The levels of azelaic acid (p < 0.0001) and galactaric acid (p < 0.0001) were significantly lower in the DN groups than the non-DN group. These metabolites also showed high negative correlations with UACR (azelaic acid, r = –0.5210, p < 0.0001; galactaric acid, r = –0.4596, p < 0.0001) and positive correlations with eGFR (azelaic acid, r = 0.3739, p = 0.0007; galactaric acid, r = 0.4152, p = 0.0002). Azelaic acid is a saturated C9 dicarboxylic acid derived from oxidation of fatty acids and inhibits the generation of reactive oxygen species on neutrophils [26]. Galactaric acid, is a natural product found in various fruits, and acts as a growth substrate for many organisms, including Escherichia coli [27]. However, biological mechanisms of decreased serum azelaic acid and galactaric acid after onset DN need to be clarified.

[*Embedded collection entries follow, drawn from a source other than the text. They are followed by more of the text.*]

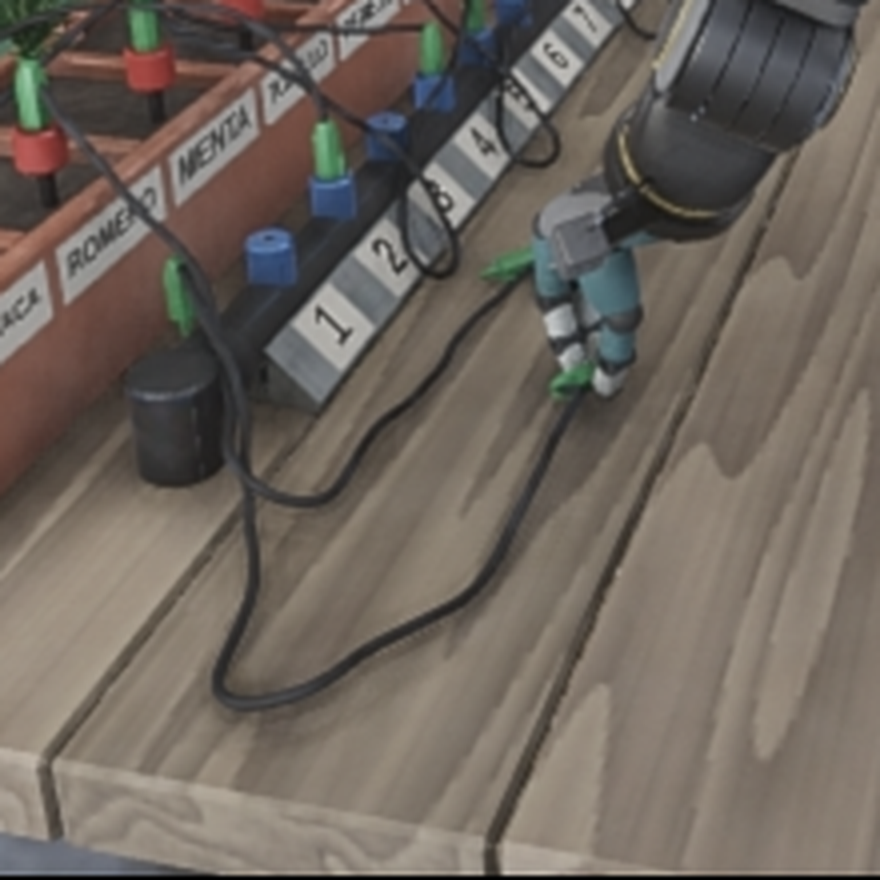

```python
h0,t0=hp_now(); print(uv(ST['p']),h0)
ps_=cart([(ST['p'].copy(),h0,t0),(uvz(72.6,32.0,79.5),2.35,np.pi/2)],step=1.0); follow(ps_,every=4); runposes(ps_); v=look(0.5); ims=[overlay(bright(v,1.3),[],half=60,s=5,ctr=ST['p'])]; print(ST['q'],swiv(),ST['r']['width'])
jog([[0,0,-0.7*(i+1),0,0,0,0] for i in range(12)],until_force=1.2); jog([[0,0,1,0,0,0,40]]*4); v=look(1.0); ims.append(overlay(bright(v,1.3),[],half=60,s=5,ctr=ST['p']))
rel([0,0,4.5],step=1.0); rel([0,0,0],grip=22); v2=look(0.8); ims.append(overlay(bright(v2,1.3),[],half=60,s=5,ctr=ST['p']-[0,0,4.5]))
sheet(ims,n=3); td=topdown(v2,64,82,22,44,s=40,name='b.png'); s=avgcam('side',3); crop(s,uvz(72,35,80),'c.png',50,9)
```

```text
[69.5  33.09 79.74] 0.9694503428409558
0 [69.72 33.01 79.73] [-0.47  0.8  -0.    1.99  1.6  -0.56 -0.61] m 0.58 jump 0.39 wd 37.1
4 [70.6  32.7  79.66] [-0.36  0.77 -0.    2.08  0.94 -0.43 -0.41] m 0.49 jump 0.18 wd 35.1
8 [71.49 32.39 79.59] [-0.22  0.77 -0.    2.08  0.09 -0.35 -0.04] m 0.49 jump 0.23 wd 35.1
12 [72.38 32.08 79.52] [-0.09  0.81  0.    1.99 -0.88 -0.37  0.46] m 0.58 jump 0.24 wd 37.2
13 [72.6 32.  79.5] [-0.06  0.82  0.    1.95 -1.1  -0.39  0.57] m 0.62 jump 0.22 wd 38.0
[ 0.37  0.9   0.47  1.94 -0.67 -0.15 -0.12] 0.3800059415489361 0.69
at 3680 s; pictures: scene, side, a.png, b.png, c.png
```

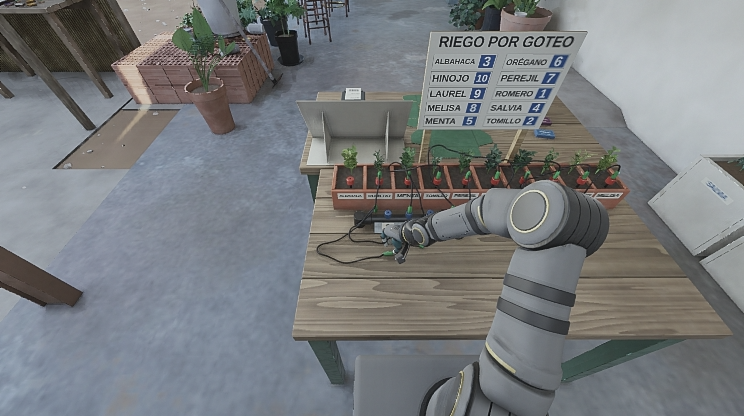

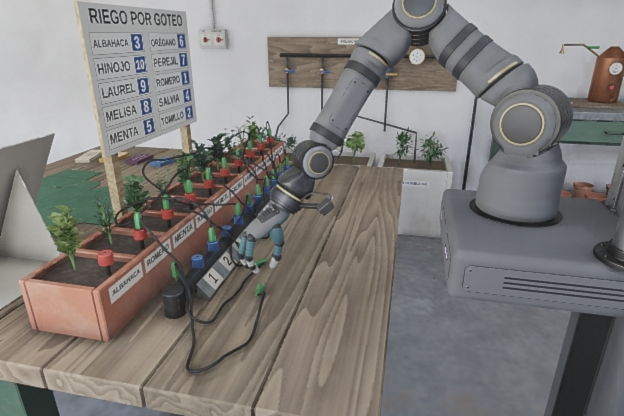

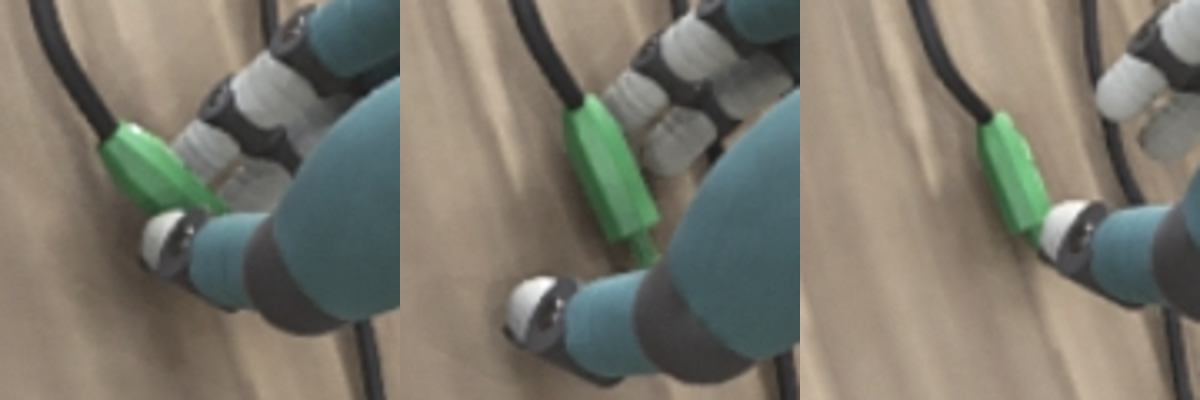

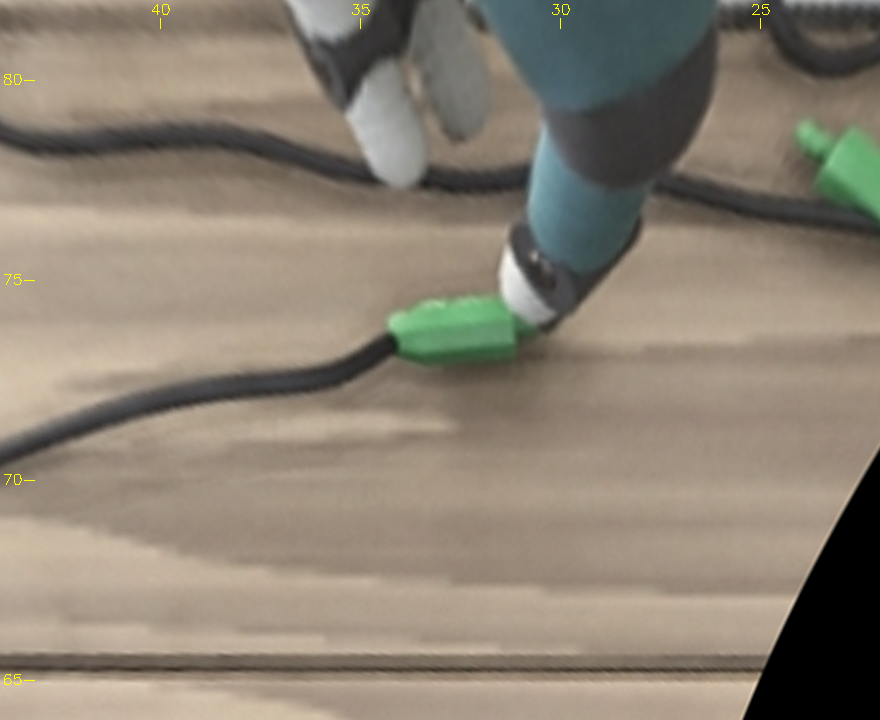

In this study, the obtained 19 metabolites showed relatively high separation abilities (AUC values of receiver operating characteristic curves 0.643–0.765, Table 3). To increase the separation ability, we then applied a MLR model to this dataset. The developed MLR model included five metabolites, γ-butyrobetaine, SDMA, azelaic acid, MID 114, and MID 127. This model had a higher AUC value for diagnosis of DN (0.927, p < 0.0001) than single markers, and shows the use of multiple markers is advantageous (Fig. 2a). However, this model contained two unidentified metabolites. The model using only identified metabolites was even simpler and more versatile for actual diagnosis because it could be used with quantification by another technique, such as LC, LC-MS, or an enzymatic method. Thus, we developed another MLR model using only the identified metabolites, aspartic acid, SDMA, azelaic acid and galactaric acid (Fig. 2b). This model showed high separation ability (AUC value 0.844, p < 0.0001), and could also be used to diagnose DN. However, there are several limitations to be acknowledged for this study. For example, the developed model should be further validated using larger and independent new datasets. In addition, although we evaluated the generalization ability of the developed model using cross-validation, the specificity of the model was not assessed. Especially, the specificity for DN using data obtained from study of other kidney diseases (e.g., kidney cancer) should be addressed in future study.

In conclusion, we applied CE-MS-based metabolome profiling to serum samples from diabetic patients with or without existing DN. Biomarker candidates for the early diagnosis of DN were obtained. Although a further validation study is needed, this technique has potential as a tool for biomarker discovery studies.